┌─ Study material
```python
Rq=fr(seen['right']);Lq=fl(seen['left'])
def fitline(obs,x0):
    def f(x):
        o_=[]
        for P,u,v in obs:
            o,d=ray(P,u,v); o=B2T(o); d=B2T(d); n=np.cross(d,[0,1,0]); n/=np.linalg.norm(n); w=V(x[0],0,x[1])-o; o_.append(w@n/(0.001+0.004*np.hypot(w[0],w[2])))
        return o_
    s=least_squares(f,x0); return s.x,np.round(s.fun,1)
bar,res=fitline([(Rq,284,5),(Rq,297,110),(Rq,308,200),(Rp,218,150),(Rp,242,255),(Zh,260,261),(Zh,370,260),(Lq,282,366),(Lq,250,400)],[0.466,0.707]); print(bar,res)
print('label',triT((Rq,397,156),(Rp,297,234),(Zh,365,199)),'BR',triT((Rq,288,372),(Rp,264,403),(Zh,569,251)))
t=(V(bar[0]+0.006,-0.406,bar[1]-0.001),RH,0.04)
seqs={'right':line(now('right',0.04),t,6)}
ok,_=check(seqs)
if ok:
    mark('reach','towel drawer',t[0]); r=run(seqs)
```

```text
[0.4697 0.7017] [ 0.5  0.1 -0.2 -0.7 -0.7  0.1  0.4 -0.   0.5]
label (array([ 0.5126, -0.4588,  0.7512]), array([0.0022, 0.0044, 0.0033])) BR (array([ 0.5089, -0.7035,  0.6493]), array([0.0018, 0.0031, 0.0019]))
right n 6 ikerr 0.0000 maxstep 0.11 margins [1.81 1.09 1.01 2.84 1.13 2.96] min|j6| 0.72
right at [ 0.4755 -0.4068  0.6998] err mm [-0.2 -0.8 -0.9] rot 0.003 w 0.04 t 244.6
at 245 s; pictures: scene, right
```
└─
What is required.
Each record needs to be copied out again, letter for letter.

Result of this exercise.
```python
Rq=fr(seen['right']);Lq=fl(seen['left'])
def fitline(obs,x0):
    def f(x):
        o_=[]
        for P,u,v in obs:
            o,d=ray(P,u,v); o=B2T(o); d=B2T(d); n=np.cross(d,[0,1,0]); n/=np.linalg.norm(n); w=V(x[0],0,x[1])-o; o_.append(w@n/(0.001+0.004*np.hypot(w[0],w[2])))
        return o_
    s=least_squares(f,x0); return s.x,np.round(s.fun,1)
bar,res=fitline([(Rq,284,5),(Rq,297,110),(Rq,308,200),(Rp,218,150),(Rp,242,255),(Zh,260,261),(Zh,370,260),(Lq,282,366),(Lq,250,400)],[0.466,0.707]); print(bar,res)
print('label',triT((Rq,397,156),(Rp,297,234),(Zh,365,199)),'BR',triT((Rq,288,372),(Rp,264,403),(Zh,569,251)))
t=(V(bar[0]+0.006,-0.406,bar[1]-0.001),RH,0.04)
seqs={'right':line(now('right',0.04),t,6)}
ok,_=check(seqs)
if ok:
    mark('reach','towel drawer',t[0]); r=run(seqs)
```

```text
[0.4697 0.7017] [ 0.5  0.1 -0.2 -0.7 -0.7  0.1  0.4 -0.   0.5]
label (array([ 0.5126, -0.4588,  0.7512]), array([0.0022, 0.0044, 0.0033])) BR (array([ 0.5089, -0.7035,  0.6493]), array([0.0018, 0.0031, 0.0019]))
right n 6 ikerr 0.0000 maxstep 0.11 margins [1.81 1.09 1.01 2.84 1.13 2.96] min|j6| 0.72
right at [ 0.4755 -0.4068  0.6998] err mm [-0.2 -0.8 -0.9] rot 0.003 w 0.04 t 244.6
at 245 s; pictures: scene, right
```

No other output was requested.